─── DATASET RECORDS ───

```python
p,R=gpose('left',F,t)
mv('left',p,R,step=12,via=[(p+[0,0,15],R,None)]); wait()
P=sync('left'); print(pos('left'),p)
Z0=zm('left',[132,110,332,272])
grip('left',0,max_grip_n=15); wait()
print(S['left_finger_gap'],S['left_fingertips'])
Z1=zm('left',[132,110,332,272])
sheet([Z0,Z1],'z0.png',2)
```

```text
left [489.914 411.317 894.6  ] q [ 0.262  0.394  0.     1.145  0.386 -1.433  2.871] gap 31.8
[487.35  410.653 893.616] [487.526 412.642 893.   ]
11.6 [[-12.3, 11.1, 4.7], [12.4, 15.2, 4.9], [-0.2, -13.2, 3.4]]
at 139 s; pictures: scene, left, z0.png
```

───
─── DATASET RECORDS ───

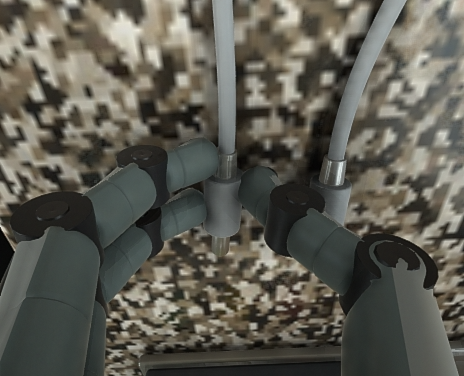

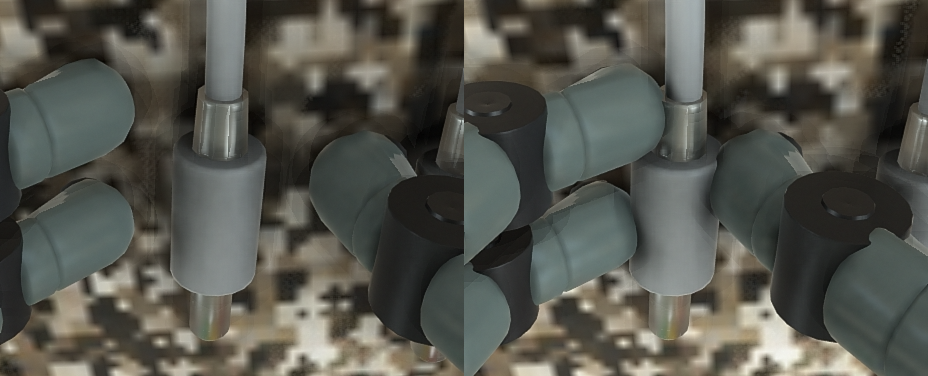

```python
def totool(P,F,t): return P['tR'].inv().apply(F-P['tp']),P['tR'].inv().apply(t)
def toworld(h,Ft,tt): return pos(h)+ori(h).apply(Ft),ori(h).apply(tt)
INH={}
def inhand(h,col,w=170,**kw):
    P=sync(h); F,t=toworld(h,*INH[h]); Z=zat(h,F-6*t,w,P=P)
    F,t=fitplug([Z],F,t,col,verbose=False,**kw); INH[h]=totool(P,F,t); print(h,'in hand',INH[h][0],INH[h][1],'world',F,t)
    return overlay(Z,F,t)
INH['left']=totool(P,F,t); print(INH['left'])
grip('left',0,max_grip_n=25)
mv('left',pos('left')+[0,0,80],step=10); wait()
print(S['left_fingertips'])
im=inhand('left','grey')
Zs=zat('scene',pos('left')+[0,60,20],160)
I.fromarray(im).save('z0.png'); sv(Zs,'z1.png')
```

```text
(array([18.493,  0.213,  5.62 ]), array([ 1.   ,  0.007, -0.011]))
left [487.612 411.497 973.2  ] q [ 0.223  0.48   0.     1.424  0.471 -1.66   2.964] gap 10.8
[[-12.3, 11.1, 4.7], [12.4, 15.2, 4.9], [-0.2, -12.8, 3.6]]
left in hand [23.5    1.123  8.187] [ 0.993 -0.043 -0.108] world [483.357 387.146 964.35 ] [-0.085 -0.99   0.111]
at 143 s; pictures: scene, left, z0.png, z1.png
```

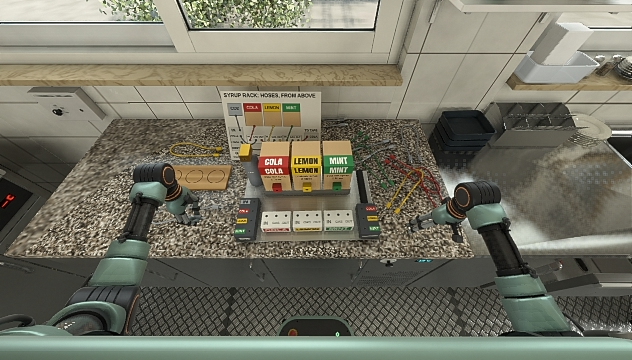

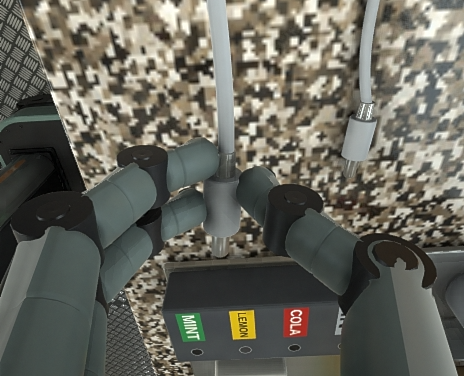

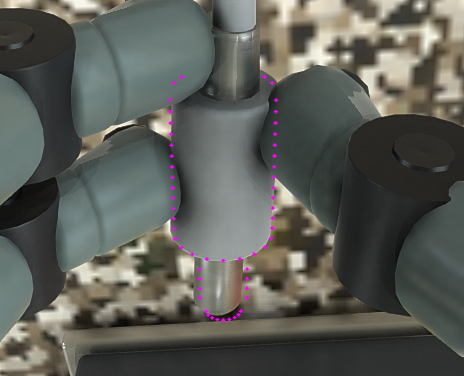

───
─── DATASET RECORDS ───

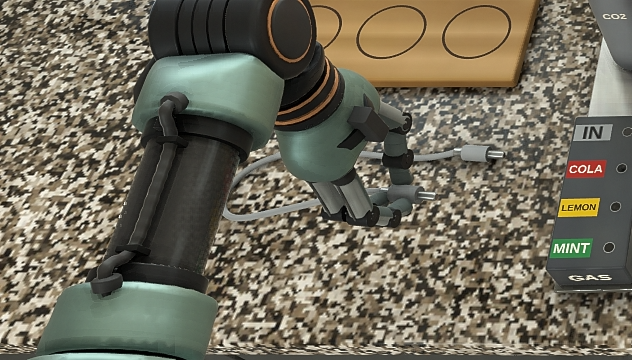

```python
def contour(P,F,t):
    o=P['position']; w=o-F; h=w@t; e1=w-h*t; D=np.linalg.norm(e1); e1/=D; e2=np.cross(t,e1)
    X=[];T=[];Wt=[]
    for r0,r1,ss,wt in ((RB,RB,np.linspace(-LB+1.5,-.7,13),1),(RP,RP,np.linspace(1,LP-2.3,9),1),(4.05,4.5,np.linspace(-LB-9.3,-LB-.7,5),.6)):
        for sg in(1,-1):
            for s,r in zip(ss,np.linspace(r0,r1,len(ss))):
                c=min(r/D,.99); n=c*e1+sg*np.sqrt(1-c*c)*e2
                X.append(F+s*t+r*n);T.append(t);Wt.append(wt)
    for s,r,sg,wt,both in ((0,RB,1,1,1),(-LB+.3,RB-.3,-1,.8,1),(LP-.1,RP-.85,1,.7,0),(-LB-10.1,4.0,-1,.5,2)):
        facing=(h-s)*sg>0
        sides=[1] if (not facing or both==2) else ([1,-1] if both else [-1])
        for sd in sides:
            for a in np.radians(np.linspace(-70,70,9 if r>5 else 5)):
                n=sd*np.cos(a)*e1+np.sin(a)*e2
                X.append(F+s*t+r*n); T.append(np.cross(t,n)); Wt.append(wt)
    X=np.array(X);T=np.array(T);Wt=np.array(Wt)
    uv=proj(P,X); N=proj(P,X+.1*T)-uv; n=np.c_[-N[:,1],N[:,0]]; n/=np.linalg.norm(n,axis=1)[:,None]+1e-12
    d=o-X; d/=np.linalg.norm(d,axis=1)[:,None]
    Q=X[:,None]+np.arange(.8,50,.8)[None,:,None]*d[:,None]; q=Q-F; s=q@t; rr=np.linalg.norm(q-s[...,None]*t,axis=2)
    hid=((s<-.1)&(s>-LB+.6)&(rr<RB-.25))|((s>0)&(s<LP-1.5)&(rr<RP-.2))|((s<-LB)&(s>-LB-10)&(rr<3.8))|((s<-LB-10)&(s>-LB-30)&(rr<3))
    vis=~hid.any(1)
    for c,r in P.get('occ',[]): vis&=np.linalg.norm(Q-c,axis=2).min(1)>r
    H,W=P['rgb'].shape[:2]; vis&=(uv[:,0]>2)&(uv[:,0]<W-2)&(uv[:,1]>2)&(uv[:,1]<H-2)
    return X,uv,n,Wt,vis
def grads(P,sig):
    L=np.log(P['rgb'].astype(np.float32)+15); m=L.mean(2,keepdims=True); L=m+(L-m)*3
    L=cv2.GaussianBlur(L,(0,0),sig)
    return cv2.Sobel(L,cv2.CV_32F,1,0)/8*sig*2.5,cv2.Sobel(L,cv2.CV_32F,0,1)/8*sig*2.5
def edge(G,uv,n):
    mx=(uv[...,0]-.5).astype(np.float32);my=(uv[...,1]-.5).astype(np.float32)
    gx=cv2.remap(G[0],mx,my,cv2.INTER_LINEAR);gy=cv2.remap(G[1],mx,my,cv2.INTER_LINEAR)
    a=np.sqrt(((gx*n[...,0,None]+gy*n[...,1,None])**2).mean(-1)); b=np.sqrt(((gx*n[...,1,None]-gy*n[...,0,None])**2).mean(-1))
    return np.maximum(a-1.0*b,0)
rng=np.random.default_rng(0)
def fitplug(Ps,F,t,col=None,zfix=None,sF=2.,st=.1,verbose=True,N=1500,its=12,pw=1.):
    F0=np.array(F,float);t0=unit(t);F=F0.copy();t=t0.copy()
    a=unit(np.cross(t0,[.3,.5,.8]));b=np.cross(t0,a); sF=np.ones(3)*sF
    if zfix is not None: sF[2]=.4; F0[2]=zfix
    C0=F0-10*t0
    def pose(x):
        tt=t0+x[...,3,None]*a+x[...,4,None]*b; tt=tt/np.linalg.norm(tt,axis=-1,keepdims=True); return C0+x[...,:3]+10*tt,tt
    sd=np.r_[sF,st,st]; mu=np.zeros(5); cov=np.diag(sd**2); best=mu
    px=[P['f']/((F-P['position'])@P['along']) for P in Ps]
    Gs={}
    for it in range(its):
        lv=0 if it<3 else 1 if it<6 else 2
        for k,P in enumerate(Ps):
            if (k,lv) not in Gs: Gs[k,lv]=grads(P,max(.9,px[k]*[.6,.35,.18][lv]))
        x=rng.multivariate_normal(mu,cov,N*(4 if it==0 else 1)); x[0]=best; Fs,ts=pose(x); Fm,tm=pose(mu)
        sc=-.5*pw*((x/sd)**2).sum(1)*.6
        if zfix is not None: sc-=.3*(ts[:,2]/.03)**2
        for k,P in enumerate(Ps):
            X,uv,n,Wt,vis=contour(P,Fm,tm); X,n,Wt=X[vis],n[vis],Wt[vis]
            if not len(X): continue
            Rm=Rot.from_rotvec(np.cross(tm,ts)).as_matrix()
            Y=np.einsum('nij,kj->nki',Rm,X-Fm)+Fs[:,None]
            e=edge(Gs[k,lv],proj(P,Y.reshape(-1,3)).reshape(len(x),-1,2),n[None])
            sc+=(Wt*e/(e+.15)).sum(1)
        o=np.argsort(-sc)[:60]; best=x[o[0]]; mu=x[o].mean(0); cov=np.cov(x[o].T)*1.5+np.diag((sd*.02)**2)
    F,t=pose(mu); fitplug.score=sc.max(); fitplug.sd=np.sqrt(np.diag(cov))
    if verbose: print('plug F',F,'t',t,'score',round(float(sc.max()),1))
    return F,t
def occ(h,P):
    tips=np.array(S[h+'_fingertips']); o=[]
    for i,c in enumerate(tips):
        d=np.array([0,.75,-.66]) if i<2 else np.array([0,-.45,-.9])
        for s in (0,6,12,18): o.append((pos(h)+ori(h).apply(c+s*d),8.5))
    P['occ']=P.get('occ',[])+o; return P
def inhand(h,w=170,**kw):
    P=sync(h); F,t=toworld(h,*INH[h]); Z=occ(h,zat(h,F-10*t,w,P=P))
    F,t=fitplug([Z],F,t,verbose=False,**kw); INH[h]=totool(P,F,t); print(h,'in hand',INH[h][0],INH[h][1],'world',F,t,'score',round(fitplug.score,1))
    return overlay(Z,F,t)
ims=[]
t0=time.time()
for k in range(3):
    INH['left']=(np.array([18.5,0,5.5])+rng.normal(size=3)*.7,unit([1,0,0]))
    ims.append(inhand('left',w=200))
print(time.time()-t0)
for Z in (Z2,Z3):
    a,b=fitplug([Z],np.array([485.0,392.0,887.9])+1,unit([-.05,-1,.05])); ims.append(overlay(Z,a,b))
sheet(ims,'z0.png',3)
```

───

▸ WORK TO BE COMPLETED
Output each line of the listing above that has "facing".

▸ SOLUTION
        facing=(h-s)*sg>0
        sides=[1] if (not facing or both==2) else ([1,-1] if both else [-1])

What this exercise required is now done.